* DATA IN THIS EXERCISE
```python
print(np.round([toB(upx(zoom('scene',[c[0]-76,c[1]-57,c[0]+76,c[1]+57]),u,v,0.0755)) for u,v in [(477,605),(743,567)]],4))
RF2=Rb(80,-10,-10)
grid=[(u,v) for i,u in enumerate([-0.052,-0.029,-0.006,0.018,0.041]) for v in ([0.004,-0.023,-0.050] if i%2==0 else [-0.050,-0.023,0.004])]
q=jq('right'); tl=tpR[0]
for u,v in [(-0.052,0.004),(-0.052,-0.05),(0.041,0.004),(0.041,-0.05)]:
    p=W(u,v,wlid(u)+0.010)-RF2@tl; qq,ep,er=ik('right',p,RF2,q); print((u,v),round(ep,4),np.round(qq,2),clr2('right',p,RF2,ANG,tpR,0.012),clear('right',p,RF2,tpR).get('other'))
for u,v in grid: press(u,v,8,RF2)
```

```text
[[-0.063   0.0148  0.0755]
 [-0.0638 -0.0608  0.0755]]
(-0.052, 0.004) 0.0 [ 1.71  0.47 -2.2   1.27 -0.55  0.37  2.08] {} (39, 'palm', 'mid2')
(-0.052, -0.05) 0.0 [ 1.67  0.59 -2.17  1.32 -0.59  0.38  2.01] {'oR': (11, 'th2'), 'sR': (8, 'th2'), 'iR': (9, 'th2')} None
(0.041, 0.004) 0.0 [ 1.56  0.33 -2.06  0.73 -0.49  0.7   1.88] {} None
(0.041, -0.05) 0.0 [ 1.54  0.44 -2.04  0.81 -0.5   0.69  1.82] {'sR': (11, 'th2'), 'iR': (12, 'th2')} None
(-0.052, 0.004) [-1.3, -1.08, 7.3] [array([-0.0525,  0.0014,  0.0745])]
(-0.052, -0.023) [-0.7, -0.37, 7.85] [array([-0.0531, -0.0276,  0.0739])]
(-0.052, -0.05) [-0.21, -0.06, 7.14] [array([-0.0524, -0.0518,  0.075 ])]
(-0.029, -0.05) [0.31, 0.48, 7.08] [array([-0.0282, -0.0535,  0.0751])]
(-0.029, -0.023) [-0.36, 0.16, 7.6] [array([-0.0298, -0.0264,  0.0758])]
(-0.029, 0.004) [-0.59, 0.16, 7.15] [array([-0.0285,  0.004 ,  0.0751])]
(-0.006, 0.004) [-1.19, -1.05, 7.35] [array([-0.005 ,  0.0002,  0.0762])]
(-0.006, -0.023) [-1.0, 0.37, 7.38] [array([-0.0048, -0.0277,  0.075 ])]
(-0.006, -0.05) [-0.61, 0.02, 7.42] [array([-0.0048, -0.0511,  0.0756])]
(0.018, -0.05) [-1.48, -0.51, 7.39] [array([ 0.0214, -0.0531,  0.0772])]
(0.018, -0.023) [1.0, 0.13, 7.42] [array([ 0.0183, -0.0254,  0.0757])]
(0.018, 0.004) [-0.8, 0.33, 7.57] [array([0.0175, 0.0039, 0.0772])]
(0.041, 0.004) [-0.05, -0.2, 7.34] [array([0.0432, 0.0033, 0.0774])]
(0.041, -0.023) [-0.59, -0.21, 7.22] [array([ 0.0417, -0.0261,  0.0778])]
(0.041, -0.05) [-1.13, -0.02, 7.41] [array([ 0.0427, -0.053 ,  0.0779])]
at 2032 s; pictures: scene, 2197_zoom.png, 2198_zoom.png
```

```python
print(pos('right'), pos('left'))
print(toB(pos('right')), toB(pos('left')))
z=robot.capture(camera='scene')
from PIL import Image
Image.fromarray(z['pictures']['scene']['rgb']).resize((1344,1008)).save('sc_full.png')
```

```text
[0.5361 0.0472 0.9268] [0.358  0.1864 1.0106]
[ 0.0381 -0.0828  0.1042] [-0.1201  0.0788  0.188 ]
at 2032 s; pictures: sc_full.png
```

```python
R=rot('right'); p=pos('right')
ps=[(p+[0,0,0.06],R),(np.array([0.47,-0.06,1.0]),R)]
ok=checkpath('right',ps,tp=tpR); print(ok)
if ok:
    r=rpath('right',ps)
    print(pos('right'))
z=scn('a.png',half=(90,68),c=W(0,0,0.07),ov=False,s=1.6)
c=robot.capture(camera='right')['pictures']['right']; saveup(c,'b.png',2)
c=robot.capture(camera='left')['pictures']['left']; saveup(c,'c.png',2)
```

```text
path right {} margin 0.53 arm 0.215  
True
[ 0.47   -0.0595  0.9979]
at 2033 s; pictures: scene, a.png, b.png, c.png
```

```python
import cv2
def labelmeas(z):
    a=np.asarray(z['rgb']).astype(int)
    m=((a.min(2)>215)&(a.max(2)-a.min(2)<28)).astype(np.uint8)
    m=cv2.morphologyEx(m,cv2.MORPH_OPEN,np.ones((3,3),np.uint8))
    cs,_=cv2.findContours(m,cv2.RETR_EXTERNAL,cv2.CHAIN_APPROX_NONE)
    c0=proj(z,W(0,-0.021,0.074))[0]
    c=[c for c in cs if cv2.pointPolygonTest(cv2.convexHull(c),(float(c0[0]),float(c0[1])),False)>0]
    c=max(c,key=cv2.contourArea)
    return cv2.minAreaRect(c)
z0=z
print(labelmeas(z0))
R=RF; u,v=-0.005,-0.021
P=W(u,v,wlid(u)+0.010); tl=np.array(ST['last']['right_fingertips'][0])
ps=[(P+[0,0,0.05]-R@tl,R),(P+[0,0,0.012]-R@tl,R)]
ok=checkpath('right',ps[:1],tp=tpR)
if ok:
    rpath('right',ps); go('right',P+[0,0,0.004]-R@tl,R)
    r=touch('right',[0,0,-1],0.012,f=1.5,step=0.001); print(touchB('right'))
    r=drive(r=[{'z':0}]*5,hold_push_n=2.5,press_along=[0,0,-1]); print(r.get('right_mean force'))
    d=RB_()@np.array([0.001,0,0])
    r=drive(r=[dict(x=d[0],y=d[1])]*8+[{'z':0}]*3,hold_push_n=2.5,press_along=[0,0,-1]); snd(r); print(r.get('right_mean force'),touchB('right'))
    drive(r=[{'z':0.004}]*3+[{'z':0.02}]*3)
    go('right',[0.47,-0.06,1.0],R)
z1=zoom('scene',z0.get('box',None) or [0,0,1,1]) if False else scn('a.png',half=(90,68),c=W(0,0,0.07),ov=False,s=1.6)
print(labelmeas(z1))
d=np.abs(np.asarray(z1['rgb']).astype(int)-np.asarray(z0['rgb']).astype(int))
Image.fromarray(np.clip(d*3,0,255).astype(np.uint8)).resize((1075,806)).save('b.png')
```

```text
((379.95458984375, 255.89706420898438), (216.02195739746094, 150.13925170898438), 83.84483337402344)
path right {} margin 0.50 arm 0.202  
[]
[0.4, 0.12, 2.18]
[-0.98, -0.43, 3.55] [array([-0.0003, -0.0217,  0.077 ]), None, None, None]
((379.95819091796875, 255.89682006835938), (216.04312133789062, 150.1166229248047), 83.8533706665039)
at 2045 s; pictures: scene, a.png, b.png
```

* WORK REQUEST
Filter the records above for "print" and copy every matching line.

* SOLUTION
print(np.round([toB(upx(zoom('scene',[c[0]-76,c[1]-57,c[0]+76,c[1]+57]),u,v,0.0755)) for u,v in [(477,605),(743,567)]],4))
    p=W(u,v,wlid(u)+0.010)-RF2@tl; qq,ep,er=ik('right',p,RF2,q); print((u,v),round(ep,4),np.round(qq,2),clr2('right',p,RF2,ANG,tpR,0.012),clear('right',p,RF2,tpR).get('other'))
print(pos('right'), pos('left'))
print(toB(pos('right')), toB(pos('left')))
ok=checkpath('right',ps,tp=tpR); print(ok)
    print(pos('right'))
print(labelmeas(z0))
    r=touch('right',[0,0,-1],0.012,f=1.5,step=0.001); print(touchB('right'))
    r=drive(r=[{'z':0}]*5,hold_push_n=2.5,press_along=[0,0,-1]); print(r.get('right_mean force'))
    r=drive(r=[dict(x=d[0],y=d[1])]*8+[{'z':0}]*3,hold_push_n=2.5,press_along=[0,0,-1]); snd(r); print(r.get('right_mean force'),touchB('right'))
print(labelmeas(z1))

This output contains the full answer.